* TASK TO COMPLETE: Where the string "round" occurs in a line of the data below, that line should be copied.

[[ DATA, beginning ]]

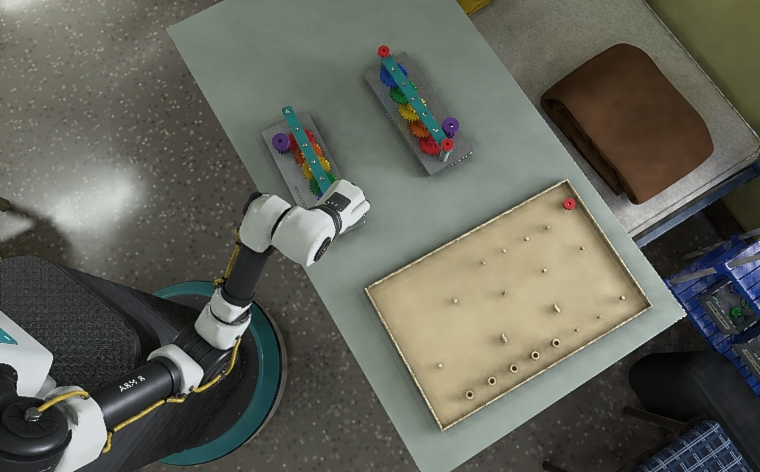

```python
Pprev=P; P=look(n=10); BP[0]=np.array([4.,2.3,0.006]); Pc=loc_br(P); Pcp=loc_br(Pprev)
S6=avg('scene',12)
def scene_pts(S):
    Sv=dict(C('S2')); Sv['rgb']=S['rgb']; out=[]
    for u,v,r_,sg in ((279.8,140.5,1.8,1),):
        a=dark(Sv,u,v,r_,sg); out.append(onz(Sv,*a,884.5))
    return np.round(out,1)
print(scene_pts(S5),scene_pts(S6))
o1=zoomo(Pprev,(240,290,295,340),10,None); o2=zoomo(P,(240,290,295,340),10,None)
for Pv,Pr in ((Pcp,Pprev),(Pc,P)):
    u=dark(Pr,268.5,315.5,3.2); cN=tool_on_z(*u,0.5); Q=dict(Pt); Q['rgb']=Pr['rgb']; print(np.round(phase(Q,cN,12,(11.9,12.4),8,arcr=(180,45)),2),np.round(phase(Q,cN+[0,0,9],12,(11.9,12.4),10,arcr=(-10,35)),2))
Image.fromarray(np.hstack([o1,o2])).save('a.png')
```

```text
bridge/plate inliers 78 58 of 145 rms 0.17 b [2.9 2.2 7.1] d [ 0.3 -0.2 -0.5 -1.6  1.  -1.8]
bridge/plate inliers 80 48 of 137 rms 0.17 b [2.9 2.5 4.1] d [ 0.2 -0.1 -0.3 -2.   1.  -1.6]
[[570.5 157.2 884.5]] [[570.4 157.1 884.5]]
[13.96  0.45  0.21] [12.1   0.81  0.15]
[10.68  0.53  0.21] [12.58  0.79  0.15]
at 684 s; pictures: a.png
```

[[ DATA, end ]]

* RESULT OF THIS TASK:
    return np.round(out,1)
    u=dark(Pr,268.5,315.5,3.2); cN=tool_on_z(*u,0.5); Q=dict(Pt); Q['rgb']=Pr['rgb']; print(np.round(phase(Q,cN,12,(11.9,12.4),8,arcr=(180,45)),2),np.round(phase(Q,cN+[0,0,9],12,(11.9,12.4),10,arcr=(-10,35)),2))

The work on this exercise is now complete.